Eu estava extasiada; sentia-me completa, inteira, plena, mulher. A companhia de
Antônio dava sentido à minha vida e uma sensação de segurança que eu jamais experimentara.
Ele não era ciumento e tomou como seus meus mais queridos e amados amigos.
Os
dias se seguiam como um belo rio de águas plácidas e margens ajardinadas. Eu
afinal tinha paz, tranqüilidade, alegria e plenitude. Que poderia mais querer?

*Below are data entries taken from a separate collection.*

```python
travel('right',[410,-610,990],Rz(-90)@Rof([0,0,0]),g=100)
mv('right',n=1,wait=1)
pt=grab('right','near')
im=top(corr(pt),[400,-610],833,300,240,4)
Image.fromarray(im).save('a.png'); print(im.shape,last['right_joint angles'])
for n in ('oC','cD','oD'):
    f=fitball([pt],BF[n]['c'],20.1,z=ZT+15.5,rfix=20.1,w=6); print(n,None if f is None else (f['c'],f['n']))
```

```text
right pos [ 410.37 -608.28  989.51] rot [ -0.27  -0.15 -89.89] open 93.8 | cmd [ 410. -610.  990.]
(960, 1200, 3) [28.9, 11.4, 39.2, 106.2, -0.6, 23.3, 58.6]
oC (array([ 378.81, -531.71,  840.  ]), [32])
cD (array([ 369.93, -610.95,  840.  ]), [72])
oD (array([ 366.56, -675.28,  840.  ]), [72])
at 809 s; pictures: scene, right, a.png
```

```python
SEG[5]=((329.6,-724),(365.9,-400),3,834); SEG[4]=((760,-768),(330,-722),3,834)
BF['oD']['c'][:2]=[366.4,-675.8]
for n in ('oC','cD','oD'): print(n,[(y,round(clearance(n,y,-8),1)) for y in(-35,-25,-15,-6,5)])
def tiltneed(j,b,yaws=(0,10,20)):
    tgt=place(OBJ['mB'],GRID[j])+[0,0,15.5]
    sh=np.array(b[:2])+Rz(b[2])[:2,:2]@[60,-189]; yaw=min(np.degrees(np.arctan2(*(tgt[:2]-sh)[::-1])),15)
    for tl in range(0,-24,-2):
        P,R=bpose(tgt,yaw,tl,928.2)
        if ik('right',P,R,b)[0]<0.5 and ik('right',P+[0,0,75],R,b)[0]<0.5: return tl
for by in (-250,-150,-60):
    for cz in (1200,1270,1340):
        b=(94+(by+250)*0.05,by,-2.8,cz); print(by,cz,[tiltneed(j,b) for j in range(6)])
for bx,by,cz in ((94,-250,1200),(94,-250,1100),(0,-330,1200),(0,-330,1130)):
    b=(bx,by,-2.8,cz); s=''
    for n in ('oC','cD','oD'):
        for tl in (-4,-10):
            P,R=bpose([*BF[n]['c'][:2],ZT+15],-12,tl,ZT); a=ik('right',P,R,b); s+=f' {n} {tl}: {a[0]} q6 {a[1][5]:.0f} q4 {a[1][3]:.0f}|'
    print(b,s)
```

Antônio às vezes ia à minha casa e à casa de outros de meus parentes, tios,
primos, avós. Minha mãe nutria por ele uma admiração especial e, quando o
encontrava, o cercava de todas as paparicações possíveis. Ao início ele se
sentia acanhado, mas depois resolveu tirar um bom proveito de seus agrados. Meu
pai, apesar de seu jeitão esquisito, era grato a ele por ter lutado com tanto
zelo pelo restabelecimento da saúde de seu pai, meu avô. E, para falar a
verdade, Antônio rompera todas as eventuais barreiras que porventura pudessem
existir antes mesmo de iniciarmos o namoro – meus familiares o idolatravam.
Aproximava-se
dezembro e as festas de fim de ano. Antônio já me avisara, quando de sua
primeira viagem para visitar os filhos, que voltaria a vê-los no ano novo. Apesar
de nosso relacionamento estar mais firme e do grau de confiança que se
estabelecera entre nós, meus sentimentos quanto à questão dos filhos em nada
amainara. Meus problemas iniciavam tão logo a ideia dos filhos me trazia a essa
realidade inexorável. Só em pensar nisso tinha náuseas e uma enorme sensação de
impotência se apoderava de mim. Era uma coisa com a qual eu não sabia lidar e
duvido mesmo que desejasse lidar. Via essa situação da forma mais negativa possível.
Eu
não tinha a menor ideia de como iam as coisas do “outro lado”, e nem queria
saber. Eu pensava apenas o seguinte: - esse cara vai ser meu de vez custe o que
custar. Não abrirei mão dele por nada desse mundo. Eu tinha a segura e firme
sensação de que ele já não conseguiria viver sem mim, mas a verdade é que o
ambiente em que vivíamos era todo propício.
O mesmo não se
poderia dizer de seu ambiente nativo. Eu não sabia a que influências ele se
sujeitava, se tinha a coragem necessária para levar a cabo o que se propunha,
isto é, divorciar-se. Acho que nem ele pensava naquilo, e é bem possível que
estivesse apenas curtindo uma temporada comigo, uma mulher linda, inteligente,
bem relacionada.
Meus problemas
eram mais sérios do que eu mesma supunha, e só viria a conhecê-los plenamente
em pouco tempo. Eram problemas que eu carregava comigo como uma tralha
emocional mal resolvida e que só viriam a se revelar em situações de estresse
afetivo e emocional de outra origem, como numa vida em que eventualmente
coabitasse com um companheiro, por exemplo.
Porém, mais
uma vez minha confiança foi às alturas quando Antônio me anunciou: não mais
viajaria nas festas de fim de ano para ver os filhos; ficaria comigo.
O que me
passou despercebido foi o fato de que ele iria embora de vez no final de
fevereiro próximo. Não atentei para esse detalhe. Ele agia como se fosse passar
mais tempo comigo apenas para compensar a proximidade do fim definitivo. No fundo
eu tinha esse evento em perspectiva, mas o guardava em algum lugar da mente
onde não o pudesse apreciar. Tanto que quando fomos obrigados a encará-lo os
desentendimentos entre nós se amiudaram. Eu começaria em breve a pressioná-lo
como jamais fizera. Dias negros estavam para chegar.